Soot no longer underfoot
Glenwood Canyon highway repairs from a December tanker truck explosion are expected to be finished this month, and the bike path was reopened Thursday.
Cleanup and repair costs are expected to reach $150,000 to $200,000, said Bob Wilson, spokesman for the Colorado Department of Transportation.
CDOT filed a claim against Iowa Tank Lines, which contracted truck driver Joey Kemper to haul the tanker on a run from Denver to El Jebel.
Thus far, the company has paid about $48,000 directly to CDOT. But Iowa Tanklines is also directly paying a subcontractor for the majority of the cleanup, Wilson said.
“They’ve reimbursed us for all costs through March,” he said.
The explosion and fire damaged the roadway, some of its high-tech equipment and the bike path, and left a layer of soot that must be removed, Wilson said.
Wilson said crews replaced an electronic road-conditions sign, cleaned out drains on the highway, cleaned smoke and soot from the canyon walls and roadway, replaced cameras on the west side of the tunnels and replaced a damaged portion of CDOT’s fiber optic line.
A section of the bike path was also damaged in the explosion. A gate and a portion of railing was replaced, Wilson said, and the path was reopened Thursday.
CDOT also hired an environmental consulting firm, LMH Environmental, to assess potential damage to soil and the river. The company has found no problems so far, he said.
A good deal of soot still needs to be cleaned up around the accident site. If rains wash it into the soil, that could increase the cost to remove it, Wilson said.
While all of the gasoline was consumed by the explosion, the fire blackened the canyon walls and melted holes in the pavement. A lightpole was completely blackened and guardrails buckled from the heat.
Hours after the accident, gas vapor that had collected under the bridge just west of the tunnel continued to explode.
“Once the project is completed, we’ll have an engineering inspection just to make sure,” Wilson said.
The accident occurred at 2 a.m. on Dec. 7, 2001, when truck driver Joey Kemper roared out of the westbound Hanging Lake Tunnel driving a tanker loaded with 5,300 gallons of gasoline.
The semi rounded the icy curve and rolled onto the concrete barrier. The tanker exploded in a huge fireball. Kemper’s body was found 100 yards west of the truck.
The December crash was the fourth in a little more than two months for Iowa Tank Lines.

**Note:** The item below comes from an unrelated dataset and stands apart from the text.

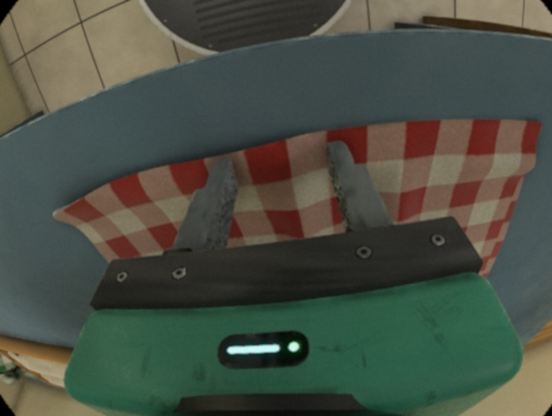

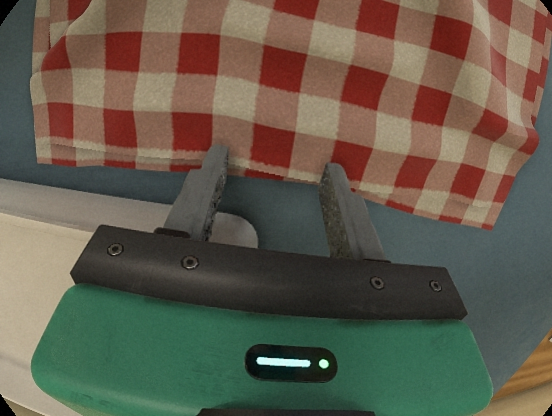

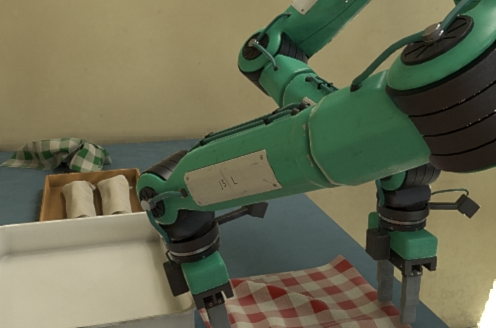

This first was on Oct. 4 near Mount Vernon Canyon west of Denver. An Iowa Tank Lines truck caught fire after running off the right side of the westbound lanes and crashing into the rock embankment.
The second accident occurred above Arapaho Basin ski area on Oct. 31. In that accident, the tanker lost more than a third of its 8,000 gallons of fuel. The operator was cited for careless driving.
The third accident took place on Nov. 9 when another Iowa Tank Lines truck went off the shoulder of Interstate 70 and forced the closure of the highway for 10 hours. The tanker spilled 8,000 gallons of gasoline into Clear Creek near Dumont. Again, the driver was cited for careless driving.
Rick George, safety director for Iowa Tank Lines, said the company has made some changes in its safety policies, but declined to elaborate.
“They seem to be successful,” George said. “Our business has increased in the state. We’re operating as safely as any fleet out there.”